Although I understand his reasoning, I can’t help but feel accountable for what transpired tonight. My recklessness deprived him of useful information that he could have uncovered, and of any chance to redeem the mind and soul of his brother in arms.
“Did you find a cure?”
He shakes his head no, the finality of the gesture sinking into my bones. “There is no cure, little umbra. Once turned, onpyrs only live to serve the purpose and commands of their mistress. All their previous lives, their beliefs, their dreams and aspirations—everything gets wiped clean. Only true darkness remains. There is no soul left to salvage.” He swirls his goblet of bloodwine and downs it in one go. “The only thing we can do is kill them. Once beheaded, their eyes turn back to normal, the connection to Morweena severed. But we can’t fight them off forever. The hordes of onpyr creatures are threatening to subdueour own, our numbers dwindling with each town they empty. If they reach Drovillan, if they storm the castle and succeed…” Oh gods, panic prickles the back of my head as I sense where this is going. “If Sangeries falls, the rest of the kingdom will follow.” I finish the rest of his thought with a trembling voice.

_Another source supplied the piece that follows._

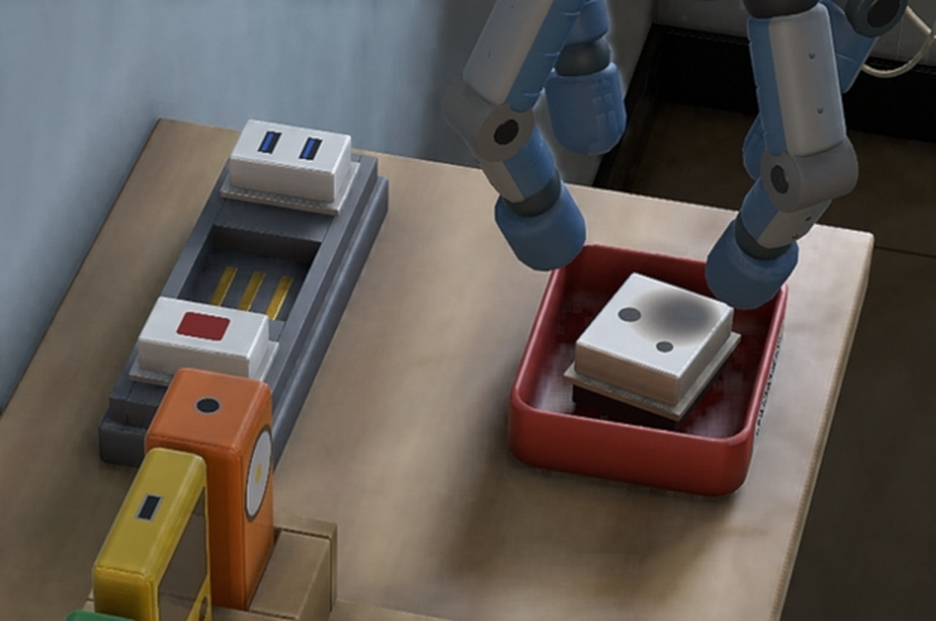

“And if Wrahta falls, Ryawarath and Reweroth won’t stand a fighting chance.” His gaze hardens infinitesimally, and my lungs stop working for a fraction of a second, preparing me for what’s coming.
“The only way to win this war is by defeating Morweena herself. But none of us stands even a remote chance of getting close to her. After all these years, we don’t even know how she looks like, not firsthand. We gathered scraps of information here and there, and we know she’s a tall sorceress with a blazing red mane, ivory skin and soulless, ash-white eyes. No vampire who has fallen into her clutches has escaped unscathed.” His fists clench at his side, and I almost reach to touch him, to soothe his pain away, but I catch myself in time, hugging my midsection instead.
“I’m afraid I don’t even have any hope of defeating her on my own, not even with all the lethal power of my crimson shadows.”
“Not on your own…” I repeat, a cavernous pit forming in the depths of my soul. The wine glass slips from my shaking hand, shattering on the stone floor in front of the fireplace. The ruby liquid spills on the ground, blending with the broken crystals in a foreboding manner.
“That’s why you had me kidnapped, believing me to be my twin. The prophecy… You need Aurora to defeat Morweena.”
Bloody hell! Imiryion is utterly and inexorably FUCKED.